- Born: August 29, 1882 Portland, Oregon, U.S.
- Died: June 29, 1963 (aged 80) Los Angeles, California, U.S.
- Occupation: Actor
- Children: Dick LeGrand

= Richard LeGrand =

American radio actor (1882–1963)

Richard LeGrand (August 29, 1882 - June 29, 1963) was an American actor who was best known for his comedy characters on radio. His last name is also seen as Le Grand.

== Early years ==
The son of a merchant, LeGrand was born in Portland, Oregon, and attended schools there. Participation in high school plays changed his career interest from engineering to acting.

== Career ==
LeGrand was backstage working the artificial snow when he made his stage debut to substitute for a missing actor. He continued in theater, doing dramas, musical comedies, tent shows and vaudeville. LeGrand appeared as a variety of dialect characters.

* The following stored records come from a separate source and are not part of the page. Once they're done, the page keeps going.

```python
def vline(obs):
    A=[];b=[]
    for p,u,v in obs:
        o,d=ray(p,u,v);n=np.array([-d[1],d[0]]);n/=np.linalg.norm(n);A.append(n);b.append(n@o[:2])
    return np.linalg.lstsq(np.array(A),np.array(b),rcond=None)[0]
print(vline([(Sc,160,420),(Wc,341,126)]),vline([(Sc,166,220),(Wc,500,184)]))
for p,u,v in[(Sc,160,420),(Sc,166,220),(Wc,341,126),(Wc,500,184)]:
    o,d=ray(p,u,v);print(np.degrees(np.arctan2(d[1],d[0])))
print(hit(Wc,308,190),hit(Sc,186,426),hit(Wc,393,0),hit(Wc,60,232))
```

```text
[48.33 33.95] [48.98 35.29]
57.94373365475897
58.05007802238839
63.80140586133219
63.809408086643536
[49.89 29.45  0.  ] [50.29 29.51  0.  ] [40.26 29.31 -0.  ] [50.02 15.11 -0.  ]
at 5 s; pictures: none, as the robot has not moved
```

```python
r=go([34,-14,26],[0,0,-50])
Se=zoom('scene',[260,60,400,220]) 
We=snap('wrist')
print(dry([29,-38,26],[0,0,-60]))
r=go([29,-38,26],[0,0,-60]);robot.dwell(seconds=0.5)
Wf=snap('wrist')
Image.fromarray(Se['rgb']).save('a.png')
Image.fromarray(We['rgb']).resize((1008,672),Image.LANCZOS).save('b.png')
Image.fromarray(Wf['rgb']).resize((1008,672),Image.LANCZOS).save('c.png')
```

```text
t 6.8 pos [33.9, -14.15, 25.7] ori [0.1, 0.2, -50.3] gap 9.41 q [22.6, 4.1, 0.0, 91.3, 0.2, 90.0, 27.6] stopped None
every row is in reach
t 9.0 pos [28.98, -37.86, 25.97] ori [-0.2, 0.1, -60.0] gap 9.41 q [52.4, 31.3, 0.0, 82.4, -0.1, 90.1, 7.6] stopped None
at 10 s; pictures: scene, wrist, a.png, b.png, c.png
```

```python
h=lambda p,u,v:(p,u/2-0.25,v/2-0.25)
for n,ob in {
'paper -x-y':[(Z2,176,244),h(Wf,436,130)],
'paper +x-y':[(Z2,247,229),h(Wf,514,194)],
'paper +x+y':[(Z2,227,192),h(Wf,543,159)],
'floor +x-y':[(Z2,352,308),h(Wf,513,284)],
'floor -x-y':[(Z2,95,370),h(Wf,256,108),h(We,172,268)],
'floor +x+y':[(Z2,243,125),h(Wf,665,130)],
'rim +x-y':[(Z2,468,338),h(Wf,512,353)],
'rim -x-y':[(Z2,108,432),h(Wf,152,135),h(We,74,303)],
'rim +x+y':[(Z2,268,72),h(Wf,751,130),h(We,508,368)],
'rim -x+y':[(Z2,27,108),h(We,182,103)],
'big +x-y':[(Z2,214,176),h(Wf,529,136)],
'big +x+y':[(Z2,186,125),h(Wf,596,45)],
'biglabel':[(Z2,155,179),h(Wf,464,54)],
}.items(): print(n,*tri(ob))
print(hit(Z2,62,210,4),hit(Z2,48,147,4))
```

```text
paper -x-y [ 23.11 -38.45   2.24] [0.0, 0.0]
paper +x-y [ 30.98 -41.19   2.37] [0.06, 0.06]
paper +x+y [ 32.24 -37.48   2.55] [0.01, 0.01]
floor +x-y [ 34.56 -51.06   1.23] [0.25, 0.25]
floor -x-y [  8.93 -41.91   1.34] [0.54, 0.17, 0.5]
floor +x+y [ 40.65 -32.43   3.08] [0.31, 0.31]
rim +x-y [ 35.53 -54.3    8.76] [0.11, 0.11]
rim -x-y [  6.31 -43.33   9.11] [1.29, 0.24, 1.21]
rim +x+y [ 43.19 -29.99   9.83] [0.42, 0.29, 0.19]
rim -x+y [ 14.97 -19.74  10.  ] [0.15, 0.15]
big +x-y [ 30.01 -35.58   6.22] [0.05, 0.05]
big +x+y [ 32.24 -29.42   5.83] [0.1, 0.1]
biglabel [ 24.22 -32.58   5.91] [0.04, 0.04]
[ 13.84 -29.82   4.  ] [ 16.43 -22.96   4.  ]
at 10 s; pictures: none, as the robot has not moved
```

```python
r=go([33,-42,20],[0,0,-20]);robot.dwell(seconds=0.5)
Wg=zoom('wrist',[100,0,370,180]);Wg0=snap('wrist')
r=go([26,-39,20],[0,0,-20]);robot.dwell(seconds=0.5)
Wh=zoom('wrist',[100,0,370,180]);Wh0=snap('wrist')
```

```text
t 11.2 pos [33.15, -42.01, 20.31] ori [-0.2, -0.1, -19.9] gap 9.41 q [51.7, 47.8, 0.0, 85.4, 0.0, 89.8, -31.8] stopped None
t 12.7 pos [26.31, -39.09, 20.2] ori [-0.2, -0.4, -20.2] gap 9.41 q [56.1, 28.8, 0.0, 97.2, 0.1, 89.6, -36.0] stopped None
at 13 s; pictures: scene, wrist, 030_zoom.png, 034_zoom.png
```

LeGrand worked on radio as early as 1929, portraying Professor Knicklebine on School Days and announcing for the Pacific Vagabonds program. He was a comedy favorite as Peavey the Druggist on The Great Gildersleeve. His signature line to end any conversation was "Well now, I wouldn't say that!" As a member of the men's social group "The Jolly Boys", he would try to get the fellows to start singing "There Is a Tavern in the Town", but was very rarely successful. In 1949, he was a member of the cast of Summerfield Bandstand, a variety program that was the summer replacement for The Great Gildersleeve. In February 1951, the National Association of Retail Druggists named Peavey "America's Favorite Neighborhood Druggist" in recognition that coincided with LeGrand's 50th anniversary in show business.

He later was a regular on Fibber McGee and Molly as Ole, the Elk's Club janitor, beginning February 15, 1949 just as that show began its decline, and appeared as Phil Harris' father on the Phil Harris Alice Faye Show (using the Peavey voice) from March 1954 until the end of that series in May of that year.

He also performed roles on One Man's Family and the Hollywood version of I Love a Mystery. LeGrand also portrayed Peavey in three of the Great Gildersleeve movies. His largest part, almost a co-star role, was in Gildersleeve on Broadway in 1943.

== Personal life ==
LeGrand was married to Alice Gertrude (Evans) Nixon. They were divorced in 1947.